Say a really cheap 10 gigger or so for your boot drive and OS et al.
Then build the RAID array off of that.
Then if the boot drive fails all you have to do is reinstall the os on to another drive and the array will still be intact.

But if you could have a RAID 1 boot I guess it would be safer. 2 X 10 giggers
Then have a RAID 5 stoarge array. 3 X 250GB's

But I'm not a RAID or LINUX expert. Just a dabbler. ;)
Fold-Server is my one linux experience, cept for the live cd's :rolleyes:



http://www.hardfolding.com/ftag1.php/mem/2172.png (http://www.hardfolding.com?go=38&id=2172)

litkaj
10-26-2005, 05:44 PM
Alright then, how exactly do I go about recompiling a kernel under CentOS? Everytime I try to build the kernel it errors out about 5 lines in, even without any changes to the .config file (most of my Linux experience is with Gentoo and I've never had a problem rolling my own there).

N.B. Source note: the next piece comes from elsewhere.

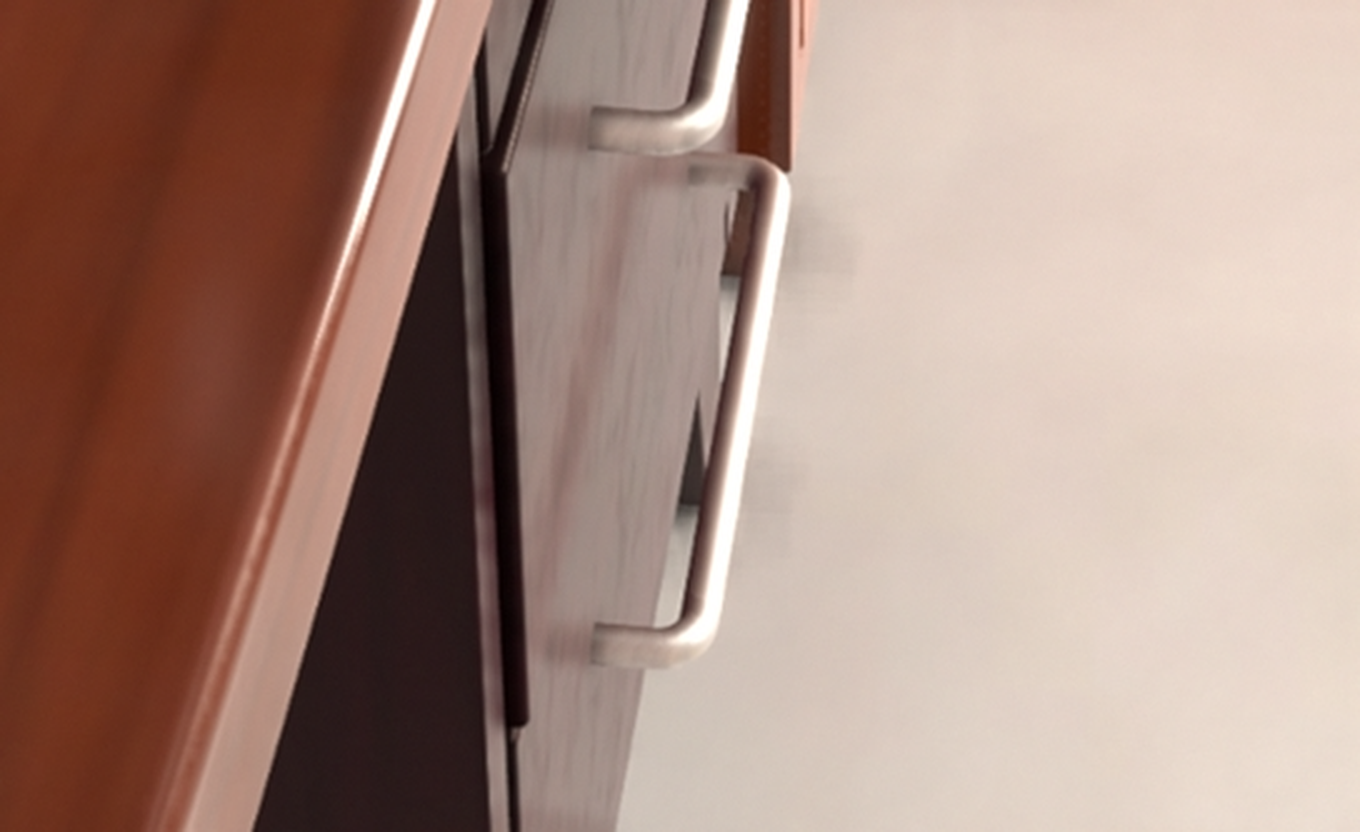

Please correct me if I'm wrong, but I should be able to do the install as normal, boot from a LiveCD, chroot into the other environment, and then build a new kernel so I can boot without the LiveCD.

[root@storage 2.6.9-22.EL-i686]# pwd
/usr/src/kernels/2.6.9-22.EL-i686
[root@storage 2.6.9-22.EL-i686]# make
CHK include/linux/version.h
SPLIT include/linux/autoconf.h -> include/config/*
CHK include/asm-i386/asm_offsets.h
make[1]: *** No rule to make target `init/main.o', needed by `init/built-in.o'. Stop.
make: *** [init] Error 2
[root@storage 2.6.9-22.EL-i686]#

unhappy_mage
10-26-2005, 05:46 PM
I'd get a vanilla kernel from kernel.org and try that. Who knows what weird patches are in CentOS's kernel source.

http://www.hardfolding.com/ftag1.php/mem/150072 (http://www.hardfolding.com?go=38&id=150072&tm=33)

litkaj
10-26-2005, 06:11 PM
Oh, what the hell... Apparently CentOS doesn't install the kernel sources by default (but it does give you the .config, go figure).

I just found this:

#rpm -i kernel-2.6.9-11.EL.src.rpm
- Go to the /usr/src/redhat/SOURCES directory and modify the kernel-2.6.9-i686.config file
- Go to the /usr/src/redhat directory and rebuild the kernel RPM as shown below
#rpmbuild -ba --target=i686 SPECS/kernel-2.6.spec


I'll give that a try, along with a vanilla kernel. Thanks.